Macroeconomic Disruption and the Path Forward

The threat to traditional models is underscored by broader macroeconomic shifts within the global tech sector. Technology layoffs have surpassed 100,000 positions globally, representing a 38% increase, with approximately half of those reductions tied directly to AI-driven automation. Concurrently, enterprise capital expenditure into AI infrastructure has scaled to $725 billion.

Because AI can now outperform junior personnel in baseline coding, copy generation, and data analysis, traditional EdTech platforms can no longer commoditize information. Raw content has effectively lost its market value when students can access identical information for free.

To survive this transition, contemporary EdTech entrepreneurs must pivot completely away from information brokerage and focus entirely on the holistic learner experience. Future market winners will be defined by their community architecture, intuitive user interfaces, localized AI support infrastructure, and verifiable learning outcomes.

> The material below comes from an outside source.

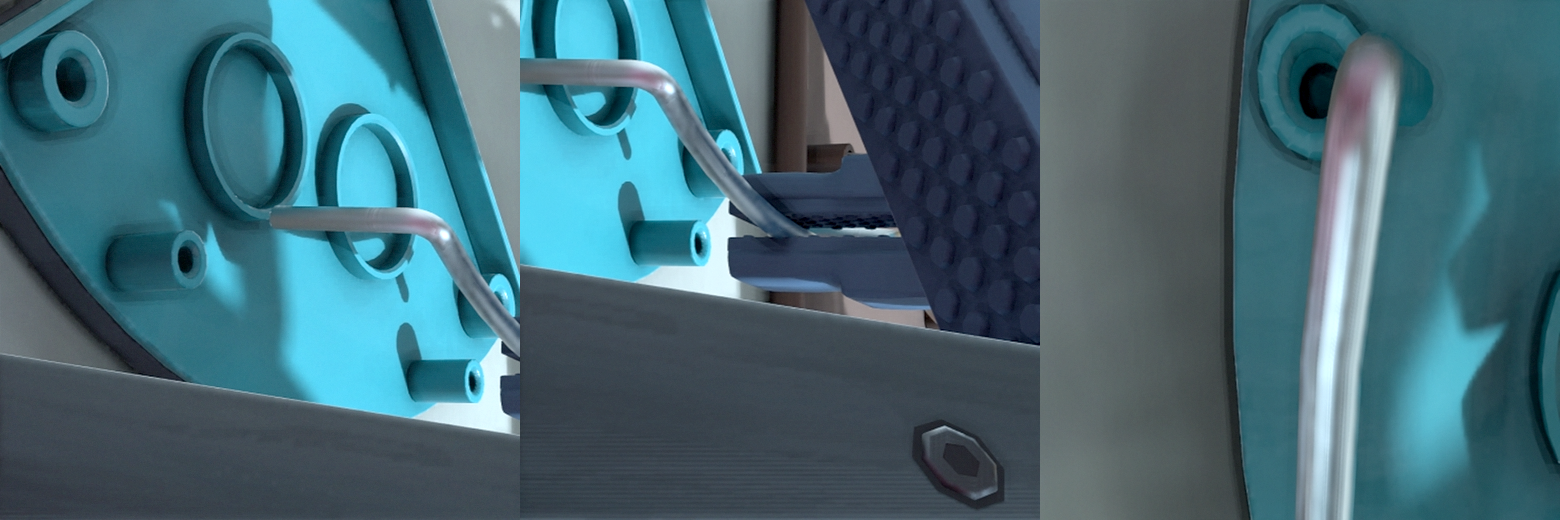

At Mexemy, our strategic roadmap is centered on dismantling the obsolete recorded-video framework to build an agile, AI-native ecosystem. The legacy models that sustained the post-pandemic boom are no longer viable; the future belongs to automated, hyper-personalized, and experience-first platforms.

Disclaimer: The views expressed in the following op-ed are those of the author, Md Mehedi Hasan, and do not necessarily reflect the position or editorial stance of The Daily Campus.